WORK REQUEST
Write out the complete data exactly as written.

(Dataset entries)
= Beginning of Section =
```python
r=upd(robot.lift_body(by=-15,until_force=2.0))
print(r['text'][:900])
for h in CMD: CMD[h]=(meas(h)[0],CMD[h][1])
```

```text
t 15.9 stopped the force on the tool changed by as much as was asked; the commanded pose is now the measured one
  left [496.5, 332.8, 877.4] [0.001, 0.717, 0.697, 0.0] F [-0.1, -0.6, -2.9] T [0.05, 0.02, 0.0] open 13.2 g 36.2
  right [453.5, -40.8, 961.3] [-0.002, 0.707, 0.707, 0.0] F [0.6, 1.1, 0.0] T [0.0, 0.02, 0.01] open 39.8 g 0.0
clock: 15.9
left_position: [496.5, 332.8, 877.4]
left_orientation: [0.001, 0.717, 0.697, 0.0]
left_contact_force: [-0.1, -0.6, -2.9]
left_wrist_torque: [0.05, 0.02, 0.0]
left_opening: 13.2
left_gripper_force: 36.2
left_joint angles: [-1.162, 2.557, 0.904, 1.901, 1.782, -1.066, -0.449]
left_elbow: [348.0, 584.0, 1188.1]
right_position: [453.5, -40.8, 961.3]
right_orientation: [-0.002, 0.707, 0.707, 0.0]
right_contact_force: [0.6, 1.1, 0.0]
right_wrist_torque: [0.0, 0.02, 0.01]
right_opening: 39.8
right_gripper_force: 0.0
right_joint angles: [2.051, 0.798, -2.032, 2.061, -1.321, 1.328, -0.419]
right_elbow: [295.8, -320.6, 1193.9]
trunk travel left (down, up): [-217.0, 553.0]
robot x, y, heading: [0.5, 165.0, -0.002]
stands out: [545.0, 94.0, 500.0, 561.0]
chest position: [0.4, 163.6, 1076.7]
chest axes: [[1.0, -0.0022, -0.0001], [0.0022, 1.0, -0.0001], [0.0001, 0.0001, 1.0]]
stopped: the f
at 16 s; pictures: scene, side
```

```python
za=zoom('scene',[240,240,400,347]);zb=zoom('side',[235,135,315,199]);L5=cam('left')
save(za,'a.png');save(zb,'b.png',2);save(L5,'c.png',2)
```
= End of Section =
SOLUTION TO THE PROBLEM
```python
r=upd(robot.lift_body(by=-15,until_force=2.0))
print(r['text'][:900])
for h in CMD: CMD[h]=(meas(h)[0],CMD[h][1])
```

```text
t 15.9 stopped the force on the tool changed by as much as was asked; the commanded pose is now the measured one
  left [496.5, 332.8, 877.4] [0.001, 0.717, 0.697, 0.0] F [-0.1, -0.6, -2.9] T [0.05, 0.02, 0.0] open 13.2 g 36.2
  right [453.5, -40.8, 961.3] [-0.002, 0.707, 0.707, 0.0] F [0.6, 1.1, 0.0] T [0.0, 0.02, 0.01] open 39.8 g 0.0
clock: 15.9
left_position: [496.5, 332.8, 877.4]
left_orientation: [0.001, 0.717, 0.697, 0.0]
left_contact_force: [-0.1, -0.6, -2.9]
left_wrist_torque: [0.05, 0.02, 0.0]
left_opening: 13.2
left_gripper_force: 36.2
left_joint angles: [-1.162, 2.557, 0.904, 1.901, 1.782, -1.066, -0.449]
left_elbow: [348.0, 584.0, 1188.1]
right_position: [453.5, -40.8, 961.3]
right_orientation: [-0.002, 0.707, 0.707, 0.0]
right_contact_force: [0.6, 1.1, 0.0]
right_wrist_torque: [0.0, 0.02, 0.01]
right_opening: 39.8
right_gripper_force: 0.0
right_joint angles: [2.051, 0.798, -2.032, 2.061, -1.321, 1.328, -0.419]
right_elbow: [295.8, -320.6, 1193.9]
trunk travel left (down, up): [-217.0, 553.0]
robot x, y, heading: [0.5, 165.0, -0.002]
stands out: [545.0, 94.0, 500.0, 561.0]
chest position: [0.4, 163.6, 1076.7]
chest axes: [[1.0, -0.0022, -0.0001], [0.0022, 1.0, -0.0001], [0.0001, 0.0001, 1.0]]
stopped: the f
at 16 s; pictures: scene, side
```

```python
za=zoom('scene',[240,240,400,347]);zb=zoom('side',[235,135,315,199]);L5=cam('left')
save(za,'a.png');save(zb,'b.png',2);save(L5,'c.png',2)
```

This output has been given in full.